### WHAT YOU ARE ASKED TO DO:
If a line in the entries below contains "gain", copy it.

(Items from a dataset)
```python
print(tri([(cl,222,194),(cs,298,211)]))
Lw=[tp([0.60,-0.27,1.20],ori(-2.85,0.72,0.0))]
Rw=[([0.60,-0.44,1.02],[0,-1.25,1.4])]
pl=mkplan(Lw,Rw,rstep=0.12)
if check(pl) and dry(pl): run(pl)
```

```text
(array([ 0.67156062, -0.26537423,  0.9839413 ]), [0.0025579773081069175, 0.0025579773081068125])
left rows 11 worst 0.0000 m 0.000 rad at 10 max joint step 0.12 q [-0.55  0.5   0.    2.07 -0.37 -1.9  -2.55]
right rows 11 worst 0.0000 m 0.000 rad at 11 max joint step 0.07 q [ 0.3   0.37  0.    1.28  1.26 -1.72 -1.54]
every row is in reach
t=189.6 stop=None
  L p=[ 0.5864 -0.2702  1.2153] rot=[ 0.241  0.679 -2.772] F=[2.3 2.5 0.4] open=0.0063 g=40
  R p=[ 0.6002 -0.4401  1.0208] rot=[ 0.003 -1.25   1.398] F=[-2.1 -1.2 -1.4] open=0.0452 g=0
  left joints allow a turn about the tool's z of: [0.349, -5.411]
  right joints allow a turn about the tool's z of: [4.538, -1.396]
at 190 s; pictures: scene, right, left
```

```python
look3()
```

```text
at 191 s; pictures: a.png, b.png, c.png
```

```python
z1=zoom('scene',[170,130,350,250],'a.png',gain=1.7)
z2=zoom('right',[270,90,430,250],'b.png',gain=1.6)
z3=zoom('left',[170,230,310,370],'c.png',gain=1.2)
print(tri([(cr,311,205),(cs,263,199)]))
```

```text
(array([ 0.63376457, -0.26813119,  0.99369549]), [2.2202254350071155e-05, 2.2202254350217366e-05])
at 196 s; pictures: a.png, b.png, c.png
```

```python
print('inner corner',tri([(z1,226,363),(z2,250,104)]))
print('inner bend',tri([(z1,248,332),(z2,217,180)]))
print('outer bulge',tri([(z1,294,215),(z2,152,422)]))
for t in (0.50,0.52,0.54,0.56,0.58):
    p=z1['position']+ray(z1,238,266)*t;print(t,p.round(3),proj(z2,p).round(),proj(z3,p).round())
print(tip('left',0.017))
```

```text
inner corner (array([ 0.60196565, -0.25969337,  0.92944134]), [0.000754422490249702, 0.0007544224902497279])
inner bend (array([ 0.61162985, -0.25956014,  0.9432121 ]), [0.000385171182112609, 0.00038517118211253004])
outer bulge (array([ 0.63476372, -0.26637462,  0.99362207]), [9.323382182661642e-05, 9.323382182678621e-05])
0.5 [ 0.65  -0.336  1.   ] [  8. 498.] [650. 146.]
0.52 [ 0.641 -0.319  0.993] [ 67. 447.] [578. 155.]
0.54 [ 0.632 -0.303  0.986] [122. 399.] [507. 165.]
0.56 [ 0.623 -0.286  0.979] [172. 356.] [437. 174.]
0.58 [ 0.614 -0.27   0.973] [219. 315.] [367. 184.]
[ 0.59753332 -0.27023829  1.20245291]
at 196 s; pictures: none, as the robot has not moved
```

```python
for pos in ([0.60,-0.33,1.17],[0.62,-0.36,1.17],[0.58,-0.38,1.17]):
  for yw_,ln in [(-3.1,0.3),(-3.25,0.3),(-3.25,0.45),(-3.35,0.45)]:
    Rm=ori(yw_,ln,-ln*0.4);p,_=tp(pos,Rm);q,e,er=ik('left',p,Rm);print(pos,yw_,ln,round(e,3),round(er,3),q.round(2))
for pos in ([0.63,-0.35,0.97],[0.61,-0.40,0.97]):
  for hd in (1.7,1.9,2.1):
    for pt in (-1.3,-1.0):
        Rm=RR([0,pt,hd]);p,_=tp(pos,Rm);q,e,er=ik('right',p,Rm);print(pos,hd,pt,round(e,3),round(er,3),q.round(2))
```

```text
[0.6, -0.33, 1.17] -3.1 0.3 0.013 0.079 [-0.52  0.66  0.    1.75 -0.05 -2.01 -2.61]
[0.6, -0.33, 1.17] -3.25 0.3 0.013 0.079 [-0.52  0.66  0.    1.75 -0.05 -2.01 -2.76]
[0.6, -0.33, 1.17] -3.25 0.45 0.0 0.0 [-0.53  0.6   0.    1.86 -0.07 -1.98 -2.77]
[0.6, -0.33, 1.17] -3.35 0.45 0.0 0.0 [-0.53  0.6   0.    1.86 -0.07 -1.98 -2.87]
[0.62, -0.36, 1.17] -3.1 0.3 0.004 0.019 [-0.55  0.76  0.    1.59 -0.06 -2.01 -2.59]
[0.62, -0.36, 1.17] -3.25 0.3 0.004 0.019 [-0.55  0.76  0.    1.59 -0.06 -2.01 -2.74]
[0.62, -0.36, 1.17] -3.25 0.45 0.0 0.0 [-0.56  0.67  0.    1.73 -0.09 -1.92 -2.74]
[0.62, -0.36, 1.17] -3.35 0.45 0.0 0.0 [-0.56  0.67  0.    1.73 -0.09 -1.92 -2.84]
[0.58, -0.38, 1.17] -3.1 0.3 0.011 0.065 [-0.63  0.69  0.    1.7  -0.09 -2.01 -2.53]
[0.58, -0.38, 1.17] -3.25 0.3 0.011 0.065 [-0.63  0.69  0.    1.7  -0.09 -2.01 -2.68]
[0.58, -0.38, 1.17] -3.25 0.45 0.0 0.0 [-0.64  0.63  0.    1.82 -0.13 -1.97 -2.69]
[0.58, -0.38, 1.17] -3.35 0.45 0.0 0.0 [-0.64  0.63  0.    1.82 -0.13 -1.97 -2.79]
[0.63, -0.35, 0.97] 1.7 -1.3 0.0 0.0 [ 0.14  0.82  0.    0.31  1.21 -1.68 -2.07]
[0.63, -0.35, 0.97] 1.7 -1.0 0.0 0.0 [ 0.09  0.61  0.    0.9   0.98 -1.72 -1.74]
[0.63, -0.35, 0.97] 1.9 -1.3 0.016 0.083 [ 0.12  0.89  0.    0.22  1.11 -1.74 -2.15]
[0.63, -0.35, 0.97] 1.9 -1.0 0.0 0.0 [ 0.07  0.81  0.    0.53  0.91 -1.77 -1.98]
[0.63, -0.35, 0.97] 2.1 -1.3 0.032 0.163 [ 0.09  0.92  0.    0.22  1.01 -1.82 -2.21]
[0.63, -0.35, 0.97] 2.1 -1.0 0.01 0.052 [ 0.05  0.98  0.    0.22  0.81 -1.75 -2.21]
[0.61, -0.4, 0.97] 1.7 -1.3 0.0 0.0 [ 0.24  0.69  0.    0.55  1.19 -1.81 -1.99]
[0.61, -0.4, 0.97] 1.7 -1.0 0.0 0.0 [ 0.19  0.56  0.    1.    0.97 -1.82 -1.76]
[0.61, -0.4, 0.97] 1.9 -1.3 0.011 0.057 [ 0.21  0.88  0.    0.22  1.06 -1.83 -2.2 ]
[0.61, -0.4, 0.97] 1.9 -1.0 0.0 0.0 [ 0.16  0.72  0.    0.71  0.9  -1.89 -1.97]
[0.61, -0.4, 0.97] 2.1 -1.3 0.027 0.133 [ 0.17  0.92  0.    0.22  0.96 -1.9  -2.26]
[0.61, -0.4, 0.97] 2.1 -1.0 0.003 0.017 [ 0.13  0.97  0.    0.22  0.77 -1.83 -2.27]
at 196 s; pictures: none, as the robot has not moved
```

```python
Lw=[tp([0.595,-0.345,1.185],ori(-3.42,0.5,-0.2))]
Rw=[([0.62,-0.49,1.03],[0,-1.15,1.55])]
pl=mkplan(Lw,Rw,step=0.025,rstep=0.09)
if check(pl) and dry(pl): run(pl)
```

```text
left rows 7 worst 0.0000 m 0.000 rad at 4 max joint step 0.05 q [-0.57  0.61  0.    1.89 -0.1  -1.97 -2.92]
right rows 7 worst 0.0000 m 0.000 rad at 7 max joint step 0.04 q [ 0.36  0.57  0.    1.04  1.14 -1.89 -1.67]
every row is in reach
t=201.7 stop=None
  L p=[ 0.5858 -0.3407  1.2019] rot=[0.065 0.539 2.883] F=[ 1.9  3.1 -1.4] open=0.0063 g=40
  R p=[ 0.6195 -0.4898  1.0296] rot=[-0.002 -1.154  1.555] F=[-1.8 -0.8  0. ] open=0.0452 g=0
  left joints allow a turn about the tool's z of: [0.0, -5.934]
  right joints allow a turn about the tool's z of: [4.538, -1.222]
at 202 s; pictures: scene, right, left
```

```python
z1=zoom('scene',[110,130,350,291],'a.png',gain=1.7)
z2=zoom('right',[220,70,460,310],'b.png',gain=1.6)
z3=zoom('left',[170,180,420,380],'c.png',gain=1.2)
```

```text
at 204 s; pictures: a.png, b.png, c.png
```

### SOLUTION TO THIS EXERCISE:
z1=zoom('scene',[170,130,350,250],'a.png',gain=1.7)
z2=zoom('right',[270,90,430,250],'b.png',gain=1.6)
z3=zoom('left',[170,230,310,370],'c.png',gain=1.2)
z1=zoom('scene',[110,130,350,291],'a.png',gain=1.7)
z2=zoom('right',[220,70,460,310],'b.png',gain=1.6)
z3=zoom('left',[170,180,420,380],'c.png',gain=1.2)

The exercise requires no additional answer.